Roger Sherman’s film crew eating at El Babor restaurant in the Haifa area of Israel
“Ess, ess, eat!” Even the vaguest scent of homemade chicken soup or flanken or kasha or just sautéed onions brings to me echoes of the bubbes of the Bronx Jewish girls I dated as a teenager (sometimes simply because her grandmother lived with the family!). Despite the richness of the cuisines of my own family (Sicilian and Japanese), and an extended involvement with the restaurant profession, it’s yiddishkeit food that remains one of the comfort foods of my life. It doesn’t hurt that my wife is a Sabra who enjoys cooking and eating with me, and incidentally, grew up with one of her own bubbes at home….
So it’s a delight to report that the upcoming 36th edition of the San Francisco Jewish Film Festival is offering a few choice cinematic tastes of food traditions from the Middle East and Mitteleuropa that we’ve come to embrace as American (or will soon!). Be forewarned if you go: you will emerge hungry, so plan accordingly!

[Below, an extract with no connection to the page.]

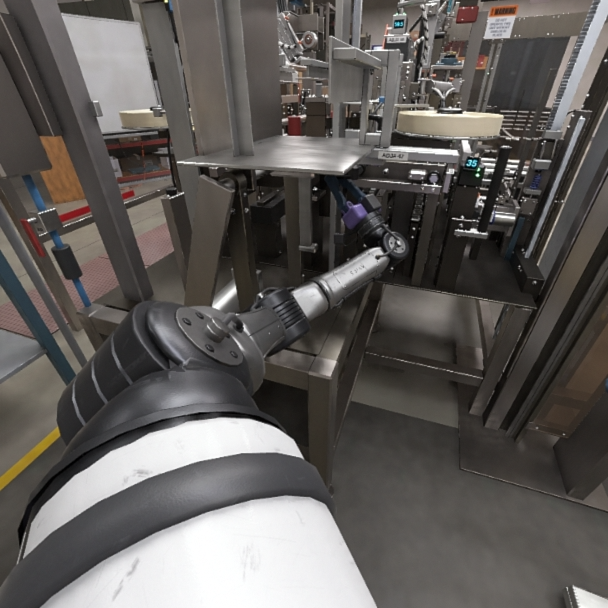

Steit’s: Matzo and the American Dream, directed by Michael Levine, is great good fun, from the music to the spirit of the fourth and fifth generation members of the founding family (and their long time workers) who make these iconic matzo. Describing the work as offering “psychic income” and “a mitzvah,” the family, with roots in early 20th century immigrants from Austria, carries on a tradition that for a time saw a number of flourishing inter-related family-run matzo makers on New York’s Lower East Side.

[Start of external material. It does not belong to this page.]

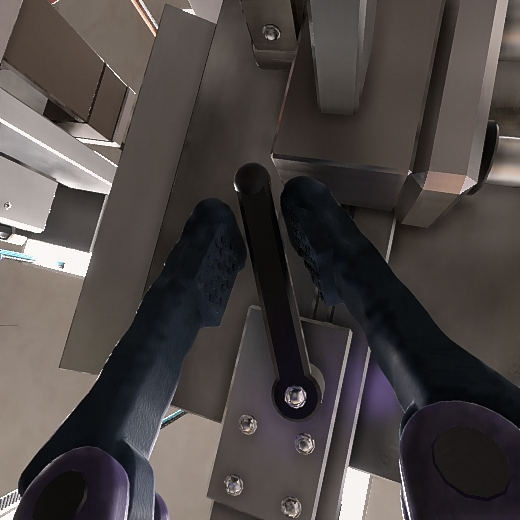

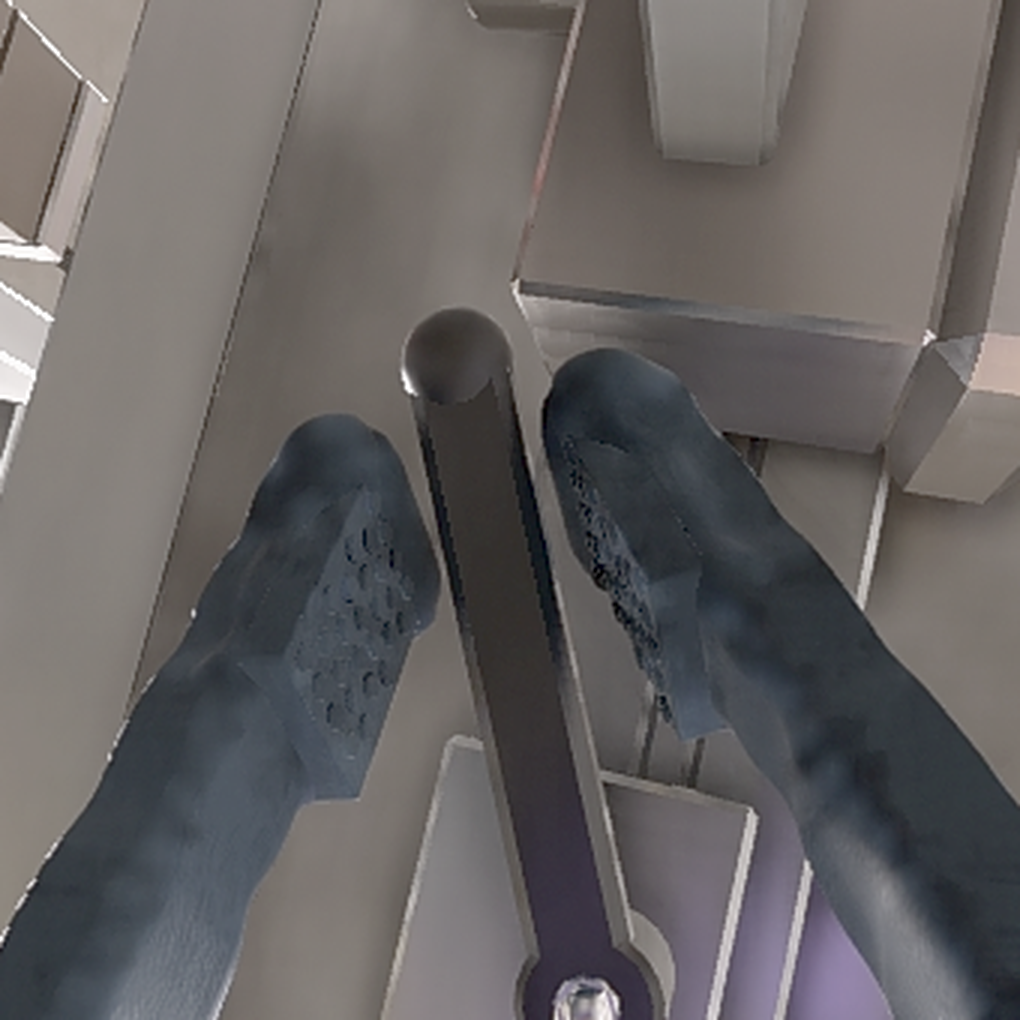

In Streit’s Bakery we have the mix of old and modern, and an emblem of the struggle in neighborhoods and communities to maintain tradition while change surges around constantly.
The film offers more than you ever thought you needed to know about the process and the issues of producing authentic matzo, and just like the crisp baked thing itself, a little goes a long way, but a lot is okay too (maybe with a bissel puter, could it hurt?).
In HUMMUS! THE MOVIE, directed by Oren Rosenfeld, we learn early on that 25% of American households know hummus, a statement never challenged (and let’s face it, even Costco has hummus, so…). This slightly manic tour de cuisine in Israel (with a quick side trip to Lebanon) introduces us to Muslim, Jewish, and Christian masters of the deceptively simple dish, with many conflicting claims to being the best. Clearly this is a treasured food there: a paste made with chickpeas (garbanzo beans), sesame seed butter (tahini), lemon juice, salt, and olive oil, served any time of day, with just a little more olive oil, or the addition of your choice of whole chickpeas, foul (fava beans), veggies, meat, fish, or pickles, and of course, pita bread.
Hip-hop Hebrew songs about hummus lighten the mood as competition for the Guinness Book of World Records prize for the largest hummus swings back and forth between Lebanon and Israel. It’s primarily a man’s game, with the exception of a remarkably mellow Israeli Arab woman who says she’s “married to hummus.”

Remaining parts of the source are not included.